By Jessica T
TwinspeakUploaded: Jun 10, 2014
Lord Byron has a quote, "Happiness was born a twin." It rings truer than I might have imagined. Our eldest child is ten years older than our twins, so the news of their arrival came as a shock as well as a blessing. We had friends with twins and knew how much work it was - so much so that the idea of having twins never appealed to us. During our struggle with infertility, we took pains to avoid procedures that increased the likelihood of twins. But it's been such a tremendous journey that I wouldn't change it for the world. A year ago I walked down the maternity ward pushing two bassinets, feeling so proud to have brought two babies into the world simultaneously and knowing that they would never be alone. Our twins would have each other, even when our older daughter headed to college.
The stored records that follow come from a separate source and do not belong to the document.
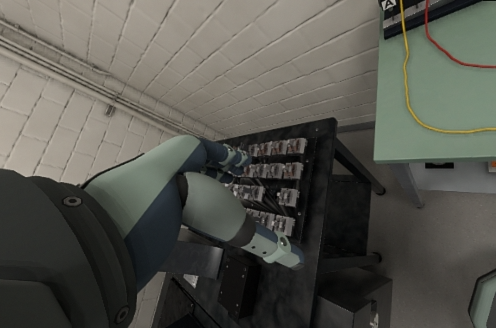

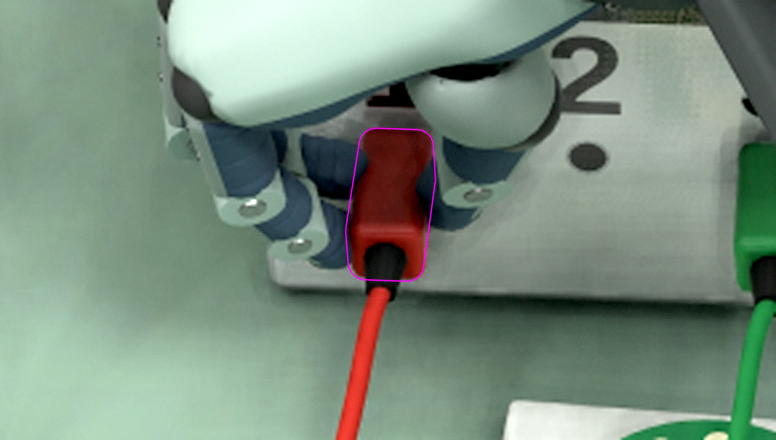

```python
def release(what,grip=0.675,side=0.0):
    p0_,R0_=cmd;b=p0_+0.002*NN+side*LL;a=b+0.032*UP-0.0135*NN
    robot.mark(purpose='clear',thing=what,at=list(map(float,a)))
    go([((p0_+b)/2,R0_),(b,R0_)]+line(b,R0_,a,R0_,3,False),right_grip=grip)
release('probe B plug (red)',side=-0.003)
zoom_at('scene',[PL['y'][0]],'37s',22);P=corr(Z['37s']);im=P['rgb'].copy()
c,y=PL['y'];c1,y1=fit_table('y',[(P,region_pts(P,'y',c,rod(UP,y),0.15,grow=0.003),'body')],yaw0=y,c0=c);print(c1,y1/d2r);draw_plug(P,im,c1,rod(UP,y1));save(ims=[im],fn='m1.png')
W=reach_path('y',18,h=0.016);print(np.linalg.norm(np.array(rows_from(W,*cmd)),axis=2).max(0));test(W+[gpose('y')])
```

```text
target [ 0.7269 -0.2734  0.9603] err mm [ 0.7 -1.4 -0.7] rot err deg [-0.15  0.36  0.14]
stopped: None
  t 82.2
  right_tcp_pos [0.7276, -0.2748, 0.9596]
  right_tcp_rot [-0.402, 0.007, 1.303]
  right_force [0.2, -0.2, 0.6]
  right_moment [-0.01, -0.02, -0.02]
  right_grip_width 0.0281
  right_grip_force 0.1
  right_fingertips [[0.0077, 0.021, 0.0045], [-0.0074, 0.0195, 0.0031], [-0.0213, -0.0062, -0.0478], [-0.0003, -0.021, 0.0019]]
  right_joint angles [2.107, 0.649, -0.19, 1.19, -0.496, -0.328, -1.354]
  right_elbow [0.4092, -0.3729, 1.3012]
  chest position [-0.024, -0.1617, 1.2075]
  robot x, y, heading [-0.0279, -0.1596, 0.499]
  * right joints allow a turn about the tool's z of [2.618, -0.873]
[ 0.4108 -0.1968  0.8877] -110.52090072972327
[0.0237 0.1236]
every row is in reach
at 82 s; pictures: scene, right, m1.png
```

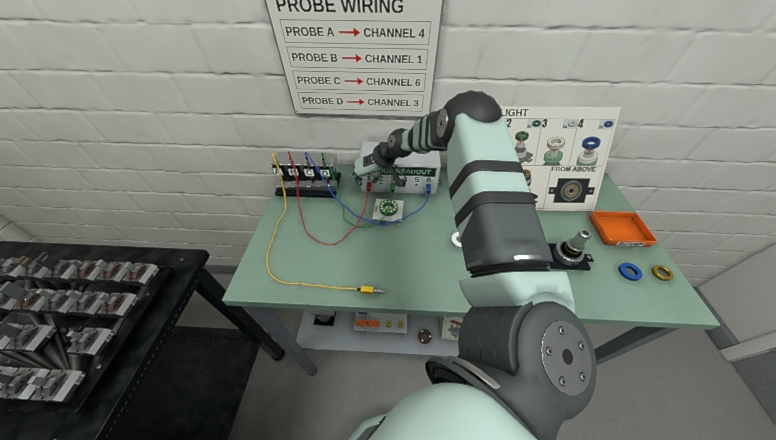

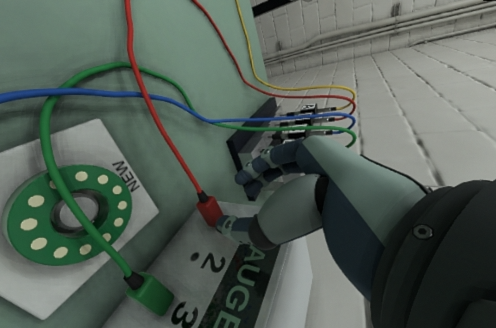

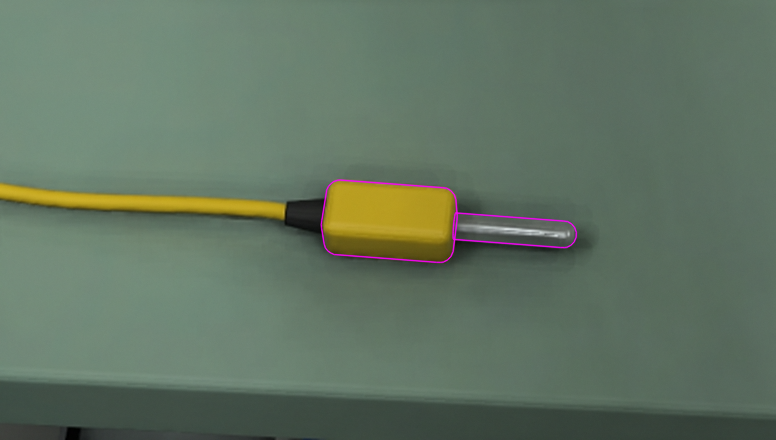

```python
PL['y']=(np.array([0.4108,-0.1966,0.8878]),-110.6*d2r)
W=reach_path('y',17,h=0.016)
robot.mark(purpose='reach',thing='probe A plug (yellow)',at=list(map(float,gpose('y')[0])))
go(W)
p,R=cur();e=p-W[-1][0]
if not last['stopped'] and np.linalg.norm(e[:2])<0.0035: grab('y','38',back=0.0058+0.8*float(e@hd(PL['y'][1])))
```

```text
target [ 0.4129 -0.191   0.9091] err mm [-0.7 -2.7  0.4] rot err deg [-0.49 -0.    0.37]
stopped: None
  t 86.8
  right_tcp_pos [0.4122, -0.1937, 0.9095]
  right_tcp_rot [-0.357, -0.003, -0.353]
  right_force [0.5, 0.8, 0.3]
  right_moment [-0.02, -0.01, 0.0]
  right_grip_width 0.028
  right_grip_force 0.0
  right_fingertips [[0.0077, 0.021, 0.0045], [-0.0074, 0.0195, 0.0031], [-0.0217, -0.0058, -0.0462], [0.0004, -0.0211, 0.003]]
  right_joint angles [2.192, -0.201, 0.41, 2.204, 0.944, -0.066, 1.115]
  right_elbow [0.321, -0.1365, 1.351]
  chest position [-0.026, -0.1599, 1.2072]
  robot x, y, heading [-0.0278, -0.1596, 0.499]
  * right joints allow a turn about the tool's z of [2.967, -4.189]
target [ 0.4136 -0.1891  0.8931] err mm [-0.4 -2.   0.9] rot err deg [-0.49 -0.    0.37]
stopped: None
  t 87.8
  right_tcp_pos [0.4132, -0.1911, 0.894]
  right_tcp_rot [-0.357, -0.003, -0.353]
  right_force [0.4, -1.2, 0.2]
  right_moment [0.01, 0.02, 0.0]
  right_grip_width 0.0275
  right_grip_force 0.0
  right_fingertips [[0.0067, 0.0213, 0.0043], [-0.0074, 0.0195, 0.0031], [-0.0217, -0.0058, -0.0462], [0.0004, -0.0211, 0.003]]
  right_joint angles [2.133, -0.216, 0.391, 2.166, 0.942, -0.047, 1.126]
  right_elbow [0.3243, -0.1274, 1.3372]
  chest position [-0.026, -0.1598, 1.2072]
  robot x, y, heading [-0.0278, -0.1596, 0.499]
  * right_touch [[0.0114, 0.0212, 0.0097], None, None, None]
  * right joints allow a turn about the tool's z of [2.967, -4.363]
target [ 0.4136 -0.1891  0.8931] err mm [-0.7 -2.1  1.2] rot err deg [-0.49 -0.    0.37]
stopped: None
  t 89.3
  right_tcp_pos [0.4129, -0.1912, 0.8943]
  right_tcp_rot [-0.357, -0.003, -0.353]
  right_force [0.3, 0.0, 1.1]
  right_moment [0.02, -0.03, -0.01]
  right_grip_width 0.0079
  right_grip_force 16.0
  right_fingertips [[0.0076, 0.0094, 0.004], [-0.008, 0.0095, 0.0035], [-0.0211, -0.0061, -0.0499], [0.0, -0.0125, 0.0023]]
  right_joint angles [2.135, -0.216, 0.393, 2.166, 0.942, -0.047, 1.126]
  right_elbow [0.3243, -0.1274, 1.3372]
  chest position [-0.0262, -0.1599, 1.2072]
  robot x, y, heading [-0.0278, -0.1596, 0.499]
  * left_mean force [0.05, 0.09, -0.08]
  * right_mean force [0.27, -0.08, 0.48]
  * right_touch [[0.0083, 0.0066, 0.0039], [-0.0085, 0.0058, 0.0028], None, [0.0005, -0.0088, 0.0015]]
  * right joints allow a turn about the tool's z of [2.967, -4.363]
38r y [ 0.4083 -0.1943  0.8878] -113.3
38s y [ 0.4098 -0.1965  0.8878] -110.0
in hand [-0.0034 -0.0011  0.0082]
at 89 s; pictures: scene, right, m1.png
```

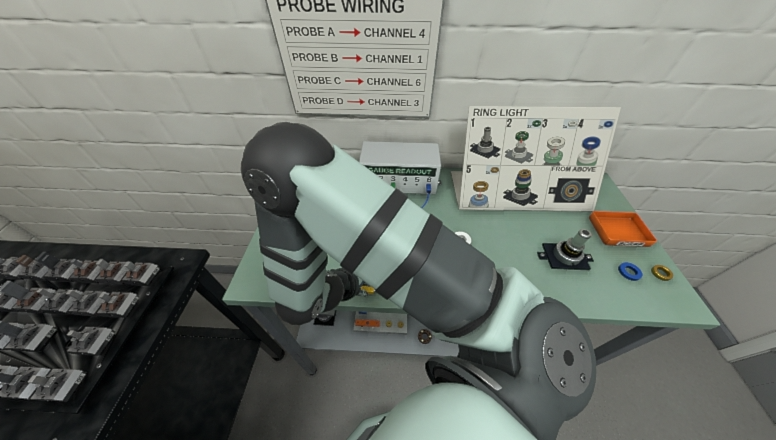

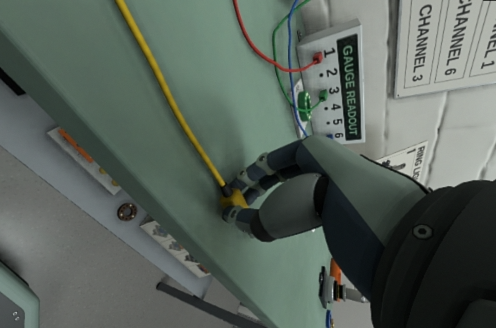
The wonder of twins has only deepened. Something amazing happened after their first birthday. They still don't call each other by name (though they can say the name of every other member of our household), but they are communicating with each other. They call to each other between rooms and have nonsense words that they babble at one another. If one starts repeating a common word, for example, "giggle," the other begins chanting "giggle" as well. I had heard about twins communicating in a secret language, but it's exciting to see it in action.
Though it really is twice the work, in some respects raising twins is easier. If you've ever seen how kids behave in a daycare or preschool setting, you know that routine and herd mentality are key to making kids behave predictably and feel secure in their environment. Twins have this herd mentality and peer pressure built in: they've never known anything else.
If it's time to eat, they chow down. They seem to know that their parents are too exhausted to prepare a second meal, especially for them. It's now or never - there won't be another opportunity to eat until the next snack or mealtime. And if one of them doesn't finish his or her meal, it may be stolen by the other! Bedtime goes off without a hitch, too. With another baby in a crib nearby, there's no need to manipulate their parents for attention and comfort. If my brother is going to bed, so shall I! If one is tired and cuddles up, the other is bound to give it a try.
And they play together - somewhat asynchronously now, but in close proximity, with plenty of chatter. They dance together and smile when the other is laughing or being tickled. They steal toys and pacifiers from each other and wail inconsolably if they hurt the other's feelings. They shove each other and sometimes bite, yet they are true companions. Over the weekend we constructed tricycles (a birthday present from their grandparents) and a hand-me down playhouse in the backyard. When my son woke up early from a nap, I whisked him outdoors to check out his new toys. He was shy and tentative until his sister woke up. Only after she joined him was he emboldened to explore.
I wonder if this closeness will remain as they grow older, especially because they are opposite-sex twins. I hope it does. I hope they will always benefit from the shared experience of growing up together with an older sister. They are unique; in fact, they couldn't be more different - my son is a bruiser with almond-shaped brown eyes, my daughter, petite with blue eyes. Every morning I pinch myself and count my blessings for finally having the family I always wanted - but never realized I did.